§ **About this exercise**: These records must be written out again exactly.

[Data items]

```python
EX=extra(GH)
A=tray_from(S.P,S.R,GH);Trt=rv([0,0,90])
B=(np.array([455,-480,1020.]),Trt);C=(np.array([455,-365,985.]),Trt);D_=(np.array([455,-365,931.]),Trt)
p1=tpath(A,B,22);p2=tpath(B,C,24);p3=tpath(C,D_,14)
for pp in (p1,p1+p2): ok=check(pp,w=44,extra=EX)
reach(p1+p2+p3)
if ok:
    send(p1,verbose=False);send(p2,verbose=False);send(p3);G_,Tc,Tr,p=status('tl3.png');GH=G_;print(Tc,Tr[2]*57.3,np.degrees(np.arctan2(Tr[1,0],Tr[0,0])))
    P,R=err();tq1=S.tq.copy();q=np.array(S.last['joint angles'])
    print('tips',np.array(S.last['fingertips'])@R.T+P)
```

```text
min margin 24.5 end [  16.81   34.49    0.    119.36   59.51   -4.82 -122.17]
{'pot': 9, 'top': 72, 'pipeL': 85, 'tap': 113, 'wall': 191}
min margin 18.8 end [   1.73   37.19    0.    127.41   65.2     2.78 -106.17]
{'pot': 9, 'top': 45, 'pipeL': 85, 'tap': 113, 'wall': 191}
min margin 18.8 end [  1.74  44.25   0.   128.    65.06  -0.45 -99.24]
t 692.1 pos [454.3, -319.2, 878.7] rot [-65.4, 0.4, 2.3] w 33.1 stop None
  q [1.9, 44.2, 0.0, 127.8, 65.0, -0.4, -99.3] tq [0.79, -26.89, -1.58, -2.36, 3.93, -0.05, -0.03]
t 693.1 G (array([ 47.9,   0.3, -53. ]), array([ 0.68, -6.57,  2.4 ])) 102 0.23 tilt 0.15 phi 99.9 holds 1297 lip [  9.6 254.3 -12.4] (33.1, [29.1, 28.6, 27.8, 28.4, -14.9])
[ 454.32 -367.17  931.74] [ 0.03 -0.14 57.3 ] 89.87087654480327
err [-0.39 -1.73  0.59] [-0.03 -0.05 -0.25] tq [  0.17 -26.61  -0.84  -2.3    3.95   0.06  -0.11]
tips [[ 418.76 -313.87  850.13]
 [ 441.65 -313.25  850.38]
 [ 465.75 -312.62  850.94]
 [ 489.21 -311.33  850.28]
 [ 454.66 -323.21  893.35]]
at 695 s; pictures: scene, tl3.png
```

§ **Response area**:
```python
EX=extra(GH)
A=tray_from(S.P,S.R,GH);Trt=rv([0,0,90])
B=(np.array([455,-480,1020.]),Trt);C=(np.array([455,-365,985.]),Trt);D_=(np.array([455,-365,931.]),Trt)
p1=tpath(A,B,22);p2=tpath(B,C,24);p3=tpath(C,D_,14)
for pp in (p1,p1+p2): ok=check(pp,w=44,extra=EX)
reach(p1+p2+p3)
if ok:
    send(p1,verbose=False);send(p2,verbose=False);send(p3);G_,Tc,Tr,p=status('tl3.png');GH=G_;print(Tc,Tr[2]*57.3,np.degrees(np.arctan2(Tr[1,0],Tr[0,0])))
    P,R=err();tq1=S.tq.copy();q=np.array(S.last['joint angles'])
    print('tips',np.array(S.last['fingertips'])@R.T+P)
```

```text
min margin 24.5 end [  16.81   34.49    0.    119.36   59.51   -4.82 -122.17]
{'pot': 9, 'top': 72, 'pipeL': 85, 'tap': 113, 'wall': 191}
min margin 18.8 end [   1.73   37.19    0.    127.41   65.2     2.78 -106.17]
{'pot': 9, 'top': 45, 'pipeL': 85, 'tap': 113, 'wall': 191}
min margin 18.8 end [  1.74  44.25   0.   128.    65.06  -0.45 -99.24]
t 692.1 pos [454.3, -319.2, 878.7] rot [-65.4, 0.4, 2.3] w 33.1 stop None
  q [1.9, 44.2, 0.0, 127.8, 65.0, -0.4, -99.3] tq [0.79, -26.89, -1.58, -2.36, 3.93, -0.05, -0.03]
t 693.1 G (array([ 47.9,   0.3, -53. ]), array([ 0.68, -6.57,  2.4 ])) 102 0.23 tilt 0.15 phi 99.9 holds 1297 lip [  9.6 254.3 -12.4] (33.1, [29.1, 28.6, 27.8, 28.4, -14.9])
[ 454.32 -367.17  931.74] [ 0.03 -0.14 57.3 ] 89.87087654480327
err [-0.39 -1.73  0.59] [-0.03 -0.05 -0.25] tq [  0.17 -26.61  -0.84  -2.3    3.95   0.06  -0.11]
tips [[ 418.76 -313.87  850.13]
 [ 441.65 -313.25  850.38]
 [ 465.75 -312.62  850.94]
 [ 489.21 -311.33  850.28]
 [ 454.66 -323.21  893.35]]
at 695 s; pictures: scene, tl3.png
```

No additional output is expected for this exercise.